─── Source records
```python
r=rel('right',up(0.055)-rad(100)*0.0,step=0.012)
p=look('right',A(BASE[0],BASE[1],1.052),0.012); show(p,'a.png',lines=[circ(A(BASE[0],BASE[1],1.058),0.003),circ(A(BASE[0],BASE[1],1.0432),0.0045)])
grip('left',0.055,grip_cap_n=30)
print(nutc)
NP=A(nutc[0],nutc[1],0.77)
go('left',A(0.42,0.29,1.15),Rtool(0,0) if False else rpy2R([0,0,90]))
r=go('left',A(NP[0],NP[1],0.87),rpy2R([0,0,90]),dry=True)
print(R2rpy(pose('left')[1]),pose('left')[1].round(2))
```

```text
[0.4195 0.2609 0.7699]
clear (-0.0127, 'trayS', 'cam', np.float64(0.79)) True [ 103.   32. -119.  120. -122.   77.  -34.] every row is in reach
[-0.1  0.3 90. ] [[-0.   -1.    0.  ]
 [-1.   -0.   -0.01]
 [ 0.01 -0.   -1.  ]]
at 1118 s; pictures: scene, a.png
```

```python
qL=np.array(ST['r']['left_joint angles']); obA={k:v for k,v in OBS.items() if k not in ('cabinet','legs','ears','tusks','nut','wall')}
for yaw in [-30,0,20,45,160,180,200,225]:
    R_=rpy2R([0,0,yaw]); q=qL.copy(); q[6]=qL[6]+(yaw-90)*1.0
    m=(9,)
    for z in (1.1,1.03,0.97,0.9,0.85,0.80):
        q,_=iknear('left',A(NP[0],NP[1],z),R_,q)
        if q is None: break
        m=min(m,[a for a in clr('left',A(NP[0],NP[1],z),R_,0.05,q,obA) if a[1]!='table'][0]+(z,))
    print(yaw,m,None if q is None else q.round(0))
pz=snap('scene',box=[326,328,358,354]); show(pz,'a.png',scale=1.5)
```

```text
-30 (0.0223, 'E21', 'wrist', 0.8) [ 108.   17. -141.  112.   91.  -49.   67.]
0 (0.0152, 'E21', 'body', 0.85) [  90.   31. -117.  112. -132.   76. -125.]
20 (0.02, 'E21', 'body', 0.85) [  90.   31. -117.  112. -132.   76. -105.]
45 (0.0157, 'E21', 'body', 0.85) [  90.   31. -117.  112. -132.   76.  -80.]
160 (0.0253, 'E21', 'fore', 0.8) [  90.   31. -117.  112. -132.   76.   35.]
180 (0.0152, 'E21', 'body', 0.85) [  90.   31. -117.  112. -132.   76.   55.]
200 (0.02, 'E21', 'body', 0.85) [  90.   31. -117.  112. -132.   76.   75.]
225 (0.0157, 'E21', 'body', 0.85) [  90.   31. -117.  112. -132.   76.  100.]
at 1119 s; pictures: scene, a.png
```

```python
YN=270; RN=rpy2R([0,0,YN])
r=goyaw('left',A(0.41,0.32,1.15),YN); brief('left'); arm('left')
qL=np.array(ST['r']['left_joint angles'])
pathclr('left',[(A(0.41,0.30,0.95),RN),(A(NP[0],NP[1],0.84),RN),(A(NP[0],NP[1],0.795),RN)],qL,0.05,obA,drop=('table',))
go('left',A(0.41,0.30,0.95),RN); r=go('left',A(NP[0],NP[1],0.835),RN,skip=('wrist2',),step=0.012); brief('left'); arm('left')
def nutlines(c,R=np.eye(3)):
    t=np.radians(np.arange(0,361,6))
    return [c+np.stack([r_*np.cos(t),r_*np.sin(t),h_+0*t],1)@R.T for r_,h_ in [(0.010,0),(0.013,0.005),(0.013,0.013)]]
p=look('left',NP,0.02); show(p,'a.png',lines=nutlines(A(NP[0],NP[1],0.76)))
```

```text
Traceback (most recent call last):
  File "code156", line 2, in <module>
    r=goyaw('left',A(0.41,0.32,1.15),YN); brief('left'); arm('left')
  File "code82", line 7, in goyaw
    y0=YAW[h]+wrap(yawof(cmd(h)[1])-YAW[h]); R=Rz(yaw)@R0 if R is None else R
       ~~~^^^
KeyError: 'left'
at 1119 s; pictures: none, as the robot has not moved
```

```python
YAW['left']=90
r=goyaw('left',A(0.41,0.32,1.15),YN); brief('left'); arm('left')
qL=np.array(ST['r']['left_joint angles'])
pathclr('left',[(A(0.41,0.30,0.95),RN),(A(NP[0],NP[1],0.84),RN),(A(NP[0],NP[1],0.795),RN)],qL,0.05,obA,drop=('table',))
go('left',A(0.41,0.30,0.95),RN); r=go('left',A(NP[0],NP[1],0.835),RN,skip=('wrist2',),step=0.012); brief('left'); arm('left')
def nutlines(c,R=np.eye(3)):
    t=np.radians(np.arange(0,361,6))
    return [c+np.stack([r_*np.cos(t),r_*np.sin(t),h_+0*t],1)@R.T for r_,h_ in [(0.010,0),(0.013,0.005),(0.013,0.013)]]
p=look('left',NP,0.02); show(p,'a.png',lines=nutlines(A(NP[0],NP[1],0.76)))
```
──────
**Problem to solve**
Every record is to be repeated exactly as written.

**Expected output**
```python
r=rel('right',up(0.055)-rad(100)*0.0,step=0.012)
p=look('right',A(BASE[0],BASE[1],1.052),0.012); show(p,'a.png',lines=[circ(A(BASE[0],BASE[1],1.058),0.003),circ(A(BASE[0],BASE[1],1.0432),0.0045)])
grip('left',0.055,grip_cap_n=30)
print(nutc)
NP=A(nutc[0],nutc[1],0.77)
go('left',A(0.42,0.29,1.15),Rtool(0,0) if False else rpy2R([0,0,90]))
r=go('left',A(NP[0],NP[1],0.87),rpy2R([0,0,90]),dry=True)
print(R2rpy(pose('left')[1]),pose('left')[1].round(2))
```

```text
[0.4195 0.2609 0.7699]
clear (-0.0127, 'trayS', 'cam', np.float64(0.79)) True [ 103.   32. -119.  120. -122.   77.  -34.] every row is in reach
[-0.1  0.3 90. ] [[-0.   -1.    0.  ]
 [-1.   -0.   -0.01]
 [ 0.01 -0.   -1.  ]]
at 1118 s; pictures: scene, a.png
```

```python
qL=np.array(ST['r']['left_joint angles']); obA={k:v for k,v in OBS.items() if k not in ('cabinet','legs','ears','tusks','nut','wall')}
for yaw in [-30,0,20,45,160,180,200,225]:
    R_=rpy2R([0,0,yaw]); q=qL.copy(); q[6]=qL[6]+(yaw-90)*1.0
    m=(9,)
    for z in (1.1,1.03,0.97,0.9,0.85,0.80):
        q,_=iknear('left',A(NP[0],NP[1],z),R_,q)
        if q is None: break
        m=min(m,[a for a in clr('left',A(NP[0],NP[1],z),R_,0.05,q,obA) if a[1]!='table'][0]+(z,))
    print(yaw,m,None if q is None else q.round(0))
pz=snap('scene',box=[326,328,358,354]); show(pz,'a.png',scale=1.5)
```

```text
-30 (0.0223, 'E21', 'wrist', 0.8) [ 108.   17. -141.  112.   91.  -49.   67.]
0 (0.0152, 'E21', 'body', 0.85) [  90.   31. -117.  112. -132.   76. -125.]
20 (0.02, 'E21', 'body', 0.85) [  90.   31. -117.  112. -132.   76. -105.]
45 (0.0157, 'E21', 'body', 0.85) [  90.   31. -117.  112. -132.   76.  -80.]
160 (0.0253, 'E21', 'fore', 0.8) [  90.   31. -117.  112. -132.   76.   35.]
180 (0.0152, 'E21', 'body', 0.85) [  90.   31. -117.  112. -132.   76.   55.]
200 (0.02, 'E21', 'body', 0.85) [  90.   31. -117.  112. -132.   76.   75.]
225 (0.0157, 'E21', 'body', 0.85) [  90.   31. -117.  112. -132.   76.  100.]
at 1119 s; pictures: scene, a.png
```

```python
YN=270; RN=rpy2R([0,0,YN])
r=goyaw('left',A(0.41,0.32,1.15),YN); brief('left'); arm('left')
qL=np.array(ST['r']['left_joint angles'])
pathclr('left',[(A(0.41,0.30,0.95),RN),(A(NP[0],NP[1],0.84),RN),(A(NP[0],NP[1],0.795),RN)],qL,0.05,obA,drop=('table',))
go('left',A(0.41,0.30,0.95),RN); r=go('left',A(NP[0],NP[1],0.835),RN,skip=('wrist2',),step=0.012); brief('left'); arm('left')
def nutlines(c,R=np.eye(3)):
    t=np.radians(np.arange(0,361,6))
    return [c+np.stack([r_*np.cos(t),r_*np.sin(t),h_+0*t],1)@R.T for r_,h_ in [(0.010,0),(0.013,0.005),(0.013,0.013)]]
p=look('left',NP,0.02); show(p,'a.png',lines=nutlines(A(NP[0],NP[1],0.76)))
```

```text
Traceback (most recent call last):
  File "code156", line 2, in <module>
    r=goyaw('left',A(0.41,0.32,1.15),YN); brief('left'); arm('left')
  File "code82", line 7, in goyaw
    y0=YAW[h]+wrap(yawof(cmd(h)[1])-YAW[h]); R=Rz(yaw)@R0 if R is None else R
       ~~~^^^
KeyError: 'left'
at 1119 s; pictures: none, as the robot has not moved
```

```python
YAW['left']=90
r=goyaw('left',A(0.41,0.32,1.15),YN); brief('left'); arm('left')
qL=np.array(ST['r']['left_joint angles'])
pathclr('left',[(A(0.41,0.30,0.95),RN),(A(NP[0],NP[1],0.84),RN),(A(NP[0],NP[1],0.795),RN)],qL,0.05,obA,drop=('table',))
go('left',A(0.41,0.30,0.95),RN); r=go('left',A(NP[0],NP[1],0.835),RN,skip=('wrist2',),step=0.012); brief('left'); arm('left')
def nutlines(c,R=np.eye(3)):
    t=np.radians(np.arange(0,361,6))
    return [c+np.stack([r_*np.cos(t),r_*np.sin(t),h_+0*t],1)@R.T for r_,h_ in [(0.010,0),(0.013,0.005),(0.013,0.013)]]
p=look('left',NP,0.02); show(p,'a.png',lines=nutlines(A(NP[0],NP[1],0.76)))
```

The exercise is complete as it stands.